OpenAI invites many experts in domains related to AI risks to evaluate and improve the behaviors of GPT-4 when encountering risky content.
5. OpenAI Timeline
2018 | GPT-1, A Generative Pre-trained Transformer (GPT) |
2019 | GPT-2, A Pre-trained language model (PLM) |
2020 | GPT-3, A Large language model (LLM) |
Nov 2021 | WebGPT, A browser-assisted question-answering with human feedback |
Mar 2022 | InstructGPT, Reinforcement learning with human feedback(RLHF) |
Nov 2022 | ChatGPT, A well received product |
Mar 2023 | GPT-4, First step to Artificial General Intelligence (AGI) capabilities |
How ChatGPT works (YouTube)
How Google Translate works
ChatGPT’s datasets are a mixture of text data from diverse sources, including CommonCrawl, WebText2, Books1, Books2, Wikipedia, and code from GitHub and StackOverflow.

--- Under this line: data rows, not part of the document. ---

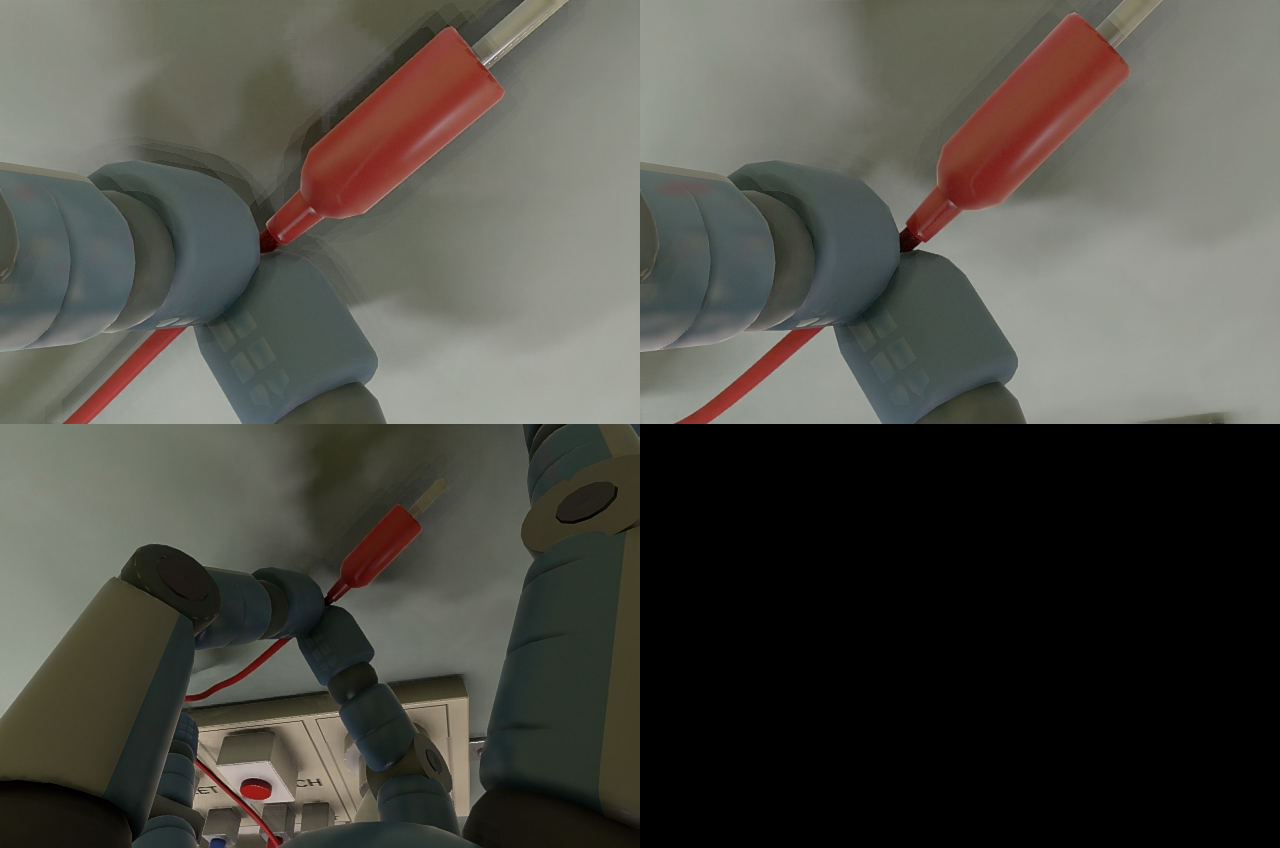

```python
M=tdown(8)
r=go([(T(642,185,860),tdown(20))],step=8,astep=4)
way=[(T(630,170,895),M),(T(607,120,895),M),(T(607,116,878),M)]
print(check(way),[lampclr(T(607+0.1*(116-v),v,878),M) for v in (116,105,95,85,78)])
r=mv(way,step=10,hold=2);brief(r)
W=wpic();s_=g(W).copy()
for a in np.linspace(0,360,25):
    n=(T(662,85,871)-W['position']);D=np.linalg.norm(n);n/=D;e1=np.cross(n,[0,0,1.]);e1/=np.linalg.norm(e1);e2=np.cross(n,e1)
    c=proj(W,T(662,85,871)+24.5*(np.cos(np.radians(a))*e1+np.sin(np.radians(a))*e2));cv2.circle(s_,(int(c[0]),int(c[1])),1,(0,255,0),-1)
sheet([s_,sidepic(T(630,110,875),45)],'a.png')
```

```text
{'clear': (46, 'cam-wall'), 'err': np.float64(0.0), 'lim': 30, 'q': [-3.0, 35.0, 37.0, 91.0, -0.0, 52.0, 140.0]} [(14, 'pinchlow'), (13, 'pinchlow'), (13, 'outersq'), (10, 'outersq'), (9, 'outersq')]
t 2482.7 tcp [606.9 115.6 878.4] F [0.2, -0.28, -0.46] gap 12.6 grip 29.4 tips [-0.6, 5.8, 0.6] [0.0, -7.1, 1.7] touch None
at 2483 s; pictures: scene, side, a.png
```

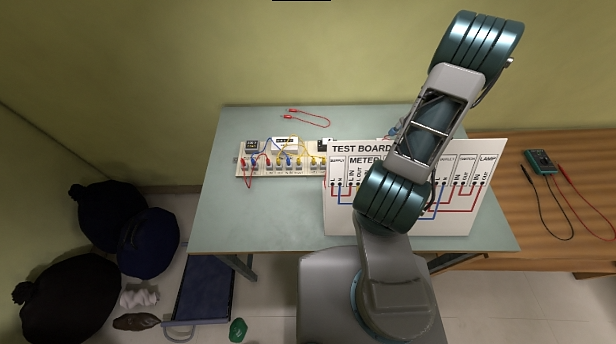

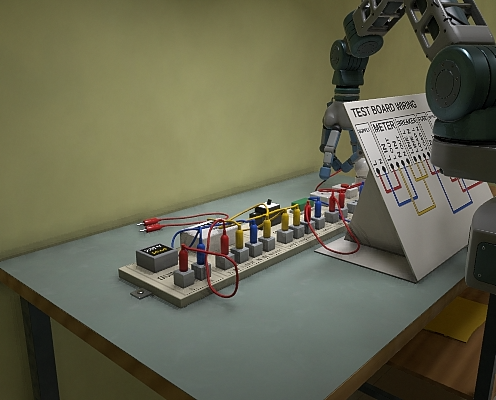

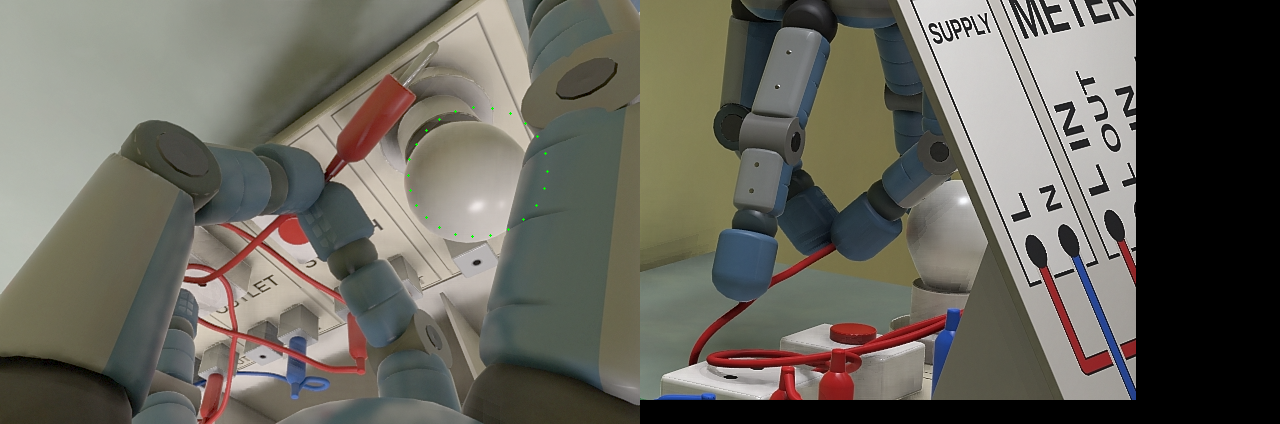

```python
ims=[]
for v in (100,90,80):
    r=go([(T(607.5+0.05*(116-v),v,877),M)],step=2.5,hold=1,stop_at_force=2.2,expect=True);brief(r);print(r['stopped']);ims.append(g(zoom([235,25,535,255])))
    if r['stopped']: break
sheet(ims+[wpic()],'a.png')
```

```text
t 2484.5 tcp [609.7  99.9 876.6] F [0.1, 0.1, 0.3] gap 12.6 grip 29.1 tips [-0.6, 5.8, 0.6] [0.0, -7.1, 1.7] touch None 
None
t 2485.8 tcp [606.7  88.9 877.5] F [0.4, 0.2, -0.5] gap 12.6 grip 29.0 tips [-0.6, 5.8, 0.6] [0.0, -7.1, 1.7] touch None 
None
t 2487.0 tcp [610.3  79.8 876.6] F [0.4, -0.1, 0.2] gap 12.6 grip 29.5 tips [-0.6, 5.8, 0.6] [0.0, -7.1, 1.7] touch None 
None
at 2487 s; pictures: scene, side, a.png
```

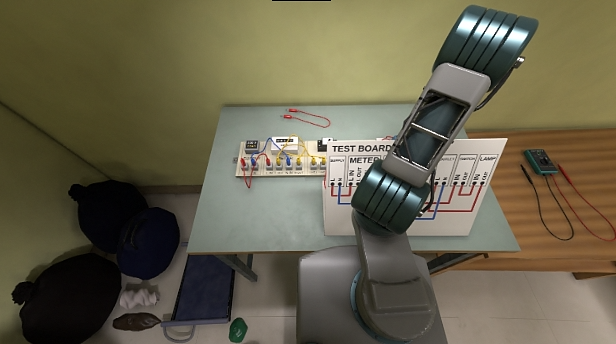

ChatGPT’s Reinforcement Learning with Human Feedback(RLHF) has 3 steps: Supervised fine-tuning, Rewording model training, and Reinforcement Learning fine-tuning. The first two steps have humans involved. The last step uses the Proximal Policy Optimization (PPO) algorithm in reinforcement learning.
ChatGPT’s architecture is built on the Transformer model, which is an encoder-decoder architecture. Since most language tasks can be cast as the prediction problem based on the input, ChatGPT (GPT-2, GPT-3) changes to decoder-only architecture with many more layers.
Unlike Google’s Bard, which displays the answer all at once, ChatGPT uses animation to display words by words. It gives an illusion that somebody is thinking and typing. People like this kind of “thinking and action” mode.